Et si la Corse s’emparait pleinement de la révolution de l’intelligence artificielle, en y intégrant ses propres codes culturels et linguistiques ? C’est le pari lancé par Romain Deceuninck, entrepreneur et artiste basé à Calvi, à l’origine du projet LIV, une intelligence artificielle développée spécifiquement pour la langue corse. LIV, acronyme de "Lingua Intelligente Virtuale", se décline en trois volets : Liviu, Livia et LIV Quest. À travers eux, l’objectif est clair : mettre les outils numériques de pointe au service de l’apprentissage, de la préservation et de l’usage quotidien du corse. « Nous sommes dans une démarche d’innovation ancrée dans notre territoire. L’intelligence artificielle peut devenir un vecteur de transmission culturelle, à condition qu’elle soit maîtrisée localement », résume Romain Deceuninck.

Une IA corse au cœur de l’UNESCO
L’impact du projet ne s’est pas fait attendre. En octobre, l’équipe de LIV s’est rendue à Montréal avec l’ADEC (Agence de Développement Économique de la Corse), avant d’être repérée par l’UNESCO. À la surprise générale, Romain Deceuninck reçoit un message l’invitant à participer à la conférence LT4ALL (« Language Technologies for All »), organisée à Paris. D’abord incrédule, il découvre vite qu’il s’agit bien d’une reconnaissance officielle. Lors de cette rencontre mondiale qui réunit chercheurs, linguistes et développeurs de technologies du langage, LIV a fait sensation. « J’ai présenté notre vision de la préservation de la langue corse à travers l’IA. Le retour a été incroyable. Des chercheurs du Canada, de Tahiti, des Philippines, mais aussi des pays nordiques nous ont félicités. Ils ont été frappés de voir un projet si cohérent, pensé pour être utile à toute une société locale », confie-t-il.

Une IA libre, pour tous les Corses
LIV s’organise en plusieurs entités adaptées aux différents usages de la langue. Liviu s’adresse aux adultes. Véritable assistant numérique, il peut générer du contenu en corse, répondre à des questions d’histoire ou de culture, ou encore proposer des poèmes et textes adaptés. « Il ne s’agit pas d’un gadget. Liviu comprend, traite et transmet en corse. C’est une avancée majeure pour l’usage quotidien de notre langue », souligne le fondateur.
Livia, quant à elle, est pensée pour les enfants. Adaptée au milieu scolaire, elle simplifie l’apprentissage et s’adapte à chaque niveau. « L’idée, c’est de fournir un outil moderne, ludique et pédagogique pour les plus jeunes, tout en leur transmettant la langue dans sa richesse », explique-t-il. Enfin, LIV Quest vise le secteur du tourisme, en proposant un accompagnement en corse aux visiteurs.

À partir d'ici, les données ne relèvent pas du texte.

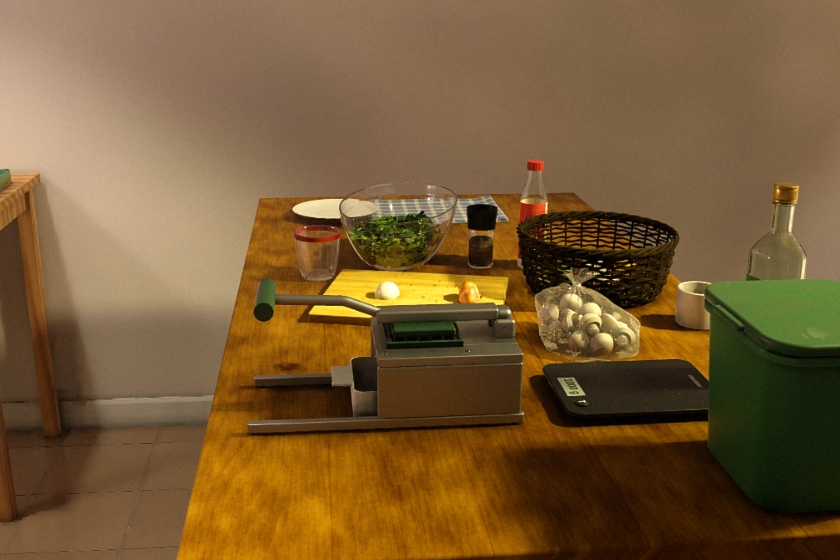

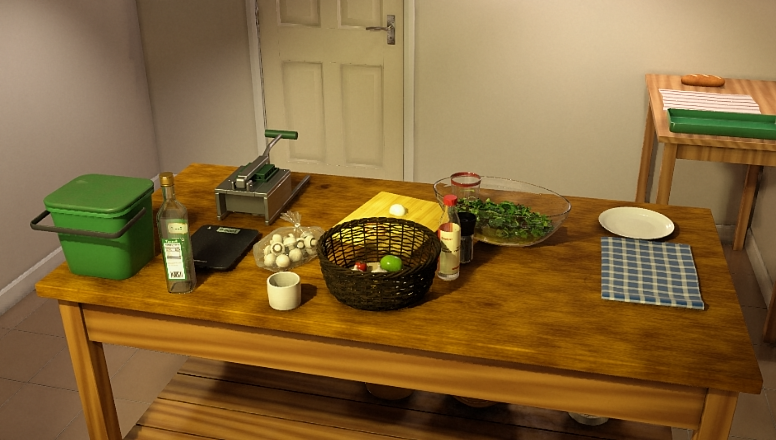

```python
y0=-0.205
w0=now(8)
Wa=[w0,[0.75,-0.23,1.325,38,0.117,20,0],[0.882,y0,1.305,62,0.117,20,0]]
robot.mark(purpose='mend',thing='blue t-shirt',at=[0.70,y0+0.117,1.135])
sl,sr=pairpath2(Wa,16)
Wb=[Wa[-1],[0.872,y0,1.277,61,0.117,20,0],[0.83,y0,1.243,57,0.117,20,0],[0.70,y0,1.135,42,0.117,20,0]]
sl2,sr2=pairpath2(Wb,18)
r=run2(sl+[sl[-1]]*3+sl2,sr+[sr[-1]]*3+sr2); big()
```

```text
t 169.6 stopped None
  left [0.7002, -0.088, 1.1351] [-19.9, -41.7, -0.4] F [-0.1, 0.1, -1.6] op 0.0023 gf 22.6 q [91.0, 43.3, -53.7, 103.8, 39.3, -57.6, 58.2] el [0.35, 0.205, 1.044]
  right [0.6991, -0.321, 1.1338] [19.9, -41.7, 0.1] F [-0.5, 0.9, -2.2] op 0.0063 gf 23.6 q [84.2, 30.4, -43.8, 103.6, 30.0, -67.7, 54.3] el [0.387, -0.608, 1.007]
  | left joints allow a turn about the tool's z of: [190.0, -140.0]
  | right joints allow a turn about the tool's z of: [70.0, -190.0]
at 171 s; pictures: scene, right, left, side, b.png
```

Derrière cette innovation, une philosophie : l’IA ne doit pas être privatisée. « Nous voulons que cette technologie reste entre les mains des Corses. Elle ne doit pas appartenir à une entreprise mais à la communauté. C’est pourquoi nous plaidons pour une gestion par la Collectivité de Corse, encadrée par une Squadra Lingua », insiste Romain Deceuninck.

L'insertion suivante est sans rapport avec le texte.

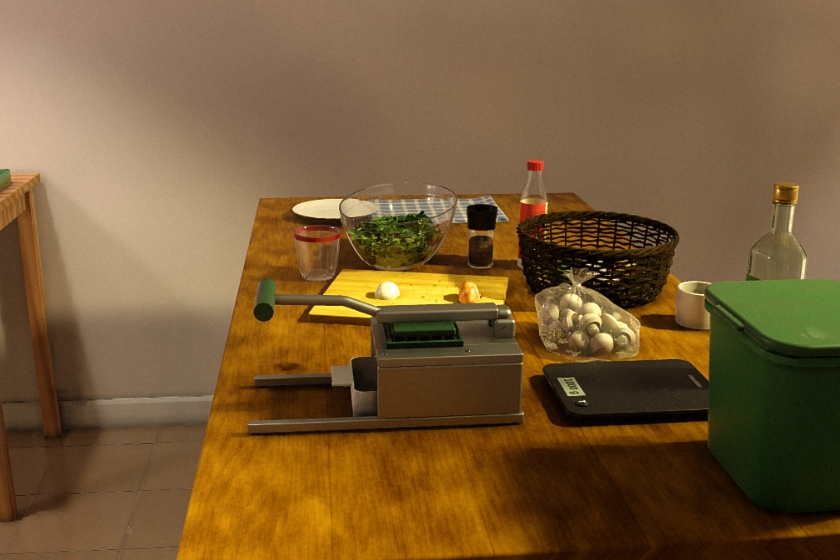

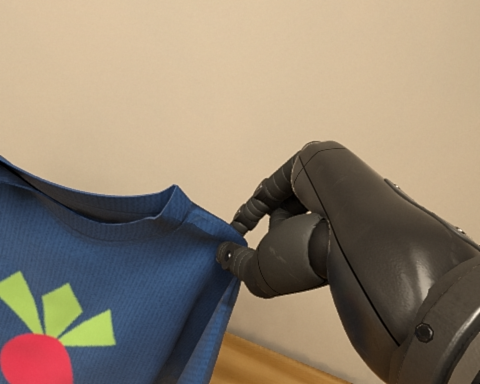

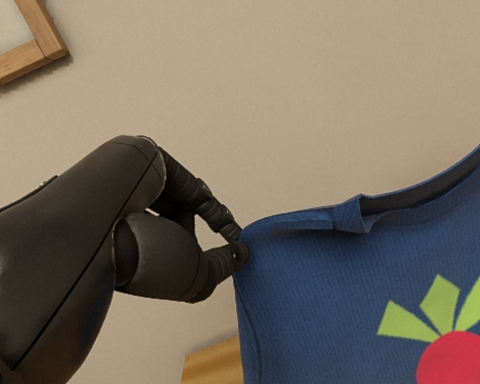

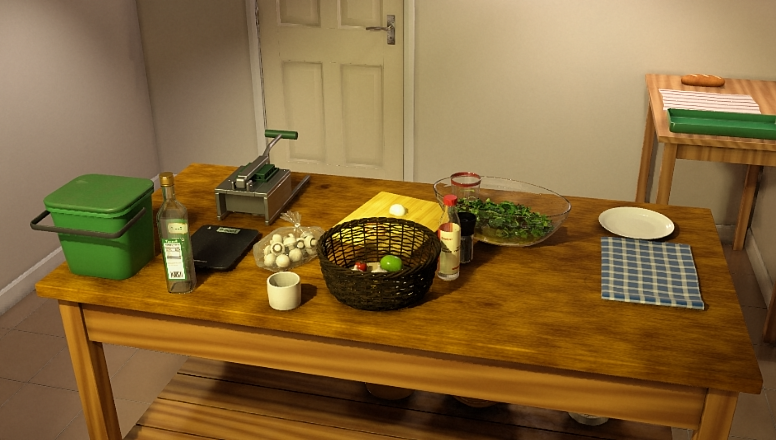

Ce collectif de locuteurs et d’experts aurait pour mission de superviser le bon usage de l’IA, de corriger ses erreurs et de veiller à son évolution. Car les dangers sont réels : « Les grandes IA du marché, comme ChatGPT, se nourrissent d’énormes volumes de données en ligne. Elles apprennent ce qui est majoritaire, et donc privilégient les langues dominantes. Les langues minoritaires, comme le corse, sont mal traitées. C’est ce qu’on appelle le colonialisme numérique. »

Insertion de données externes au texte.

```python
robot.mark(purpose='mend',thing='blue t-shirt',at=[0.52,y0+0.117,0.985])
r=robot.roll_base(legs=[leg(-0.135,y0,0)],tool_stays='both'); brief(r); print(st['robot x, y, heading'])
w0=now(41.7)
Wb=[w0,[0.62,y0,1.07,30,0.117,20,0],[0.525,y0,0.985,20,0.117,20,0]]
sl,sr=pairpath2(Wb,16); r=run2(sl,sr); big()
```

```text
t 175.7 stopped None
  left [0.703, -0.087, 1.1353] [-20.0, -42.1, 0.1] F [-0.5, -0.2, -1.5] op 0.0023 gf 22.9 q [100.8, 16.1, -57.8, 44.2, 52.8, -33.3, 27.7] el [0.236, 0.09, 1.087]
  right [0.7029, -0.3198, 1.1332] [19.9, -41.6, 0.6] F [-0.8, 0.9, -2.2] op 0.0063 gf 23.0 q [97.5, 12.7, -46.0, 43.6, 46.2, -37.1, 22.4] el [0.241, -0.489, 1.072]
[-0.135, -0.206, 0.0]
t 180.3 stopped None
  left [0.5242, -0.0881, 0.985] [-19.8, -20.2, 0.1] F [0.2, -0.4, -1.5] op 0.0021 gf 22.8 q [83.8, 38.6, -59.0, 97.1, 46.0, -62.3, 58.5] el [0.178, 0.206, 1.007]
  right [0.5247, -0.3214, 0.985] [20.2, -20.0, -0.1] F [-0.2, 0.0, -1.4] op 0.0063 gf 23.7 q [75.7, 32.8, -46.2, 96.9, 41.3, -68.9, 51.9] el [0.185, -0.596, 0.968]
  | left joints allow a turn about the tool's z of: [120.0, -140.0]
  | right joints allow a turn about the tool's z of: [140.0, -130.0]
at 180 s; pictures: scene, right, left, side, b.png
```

Le corse, entre transmission et avenir numérique
Pour le développeur calvais, une IA linguistique est avant tout… une affaire de mathématiques. « C’est un système statistique, un modèle prévisionnel. Comme un enfant qui apprend en écoutant. À force de pratique, elle devient plus compétente. Mais cela demande une vigilance constante. » Pour cette raison, le projet repose aussi sur les locuteurs eux-mêmes : « Ce sont eux qui font vivre l’IA. C’est un bien commun. » La portée du projet dépasse les frontières insulaires. LIV démontre que des territoires comme la Corse peuvent produire des technologies adaptées à leurs besoins, loin des modèles standardisés. Et que le numérique peut être une chance pour les langues en danger.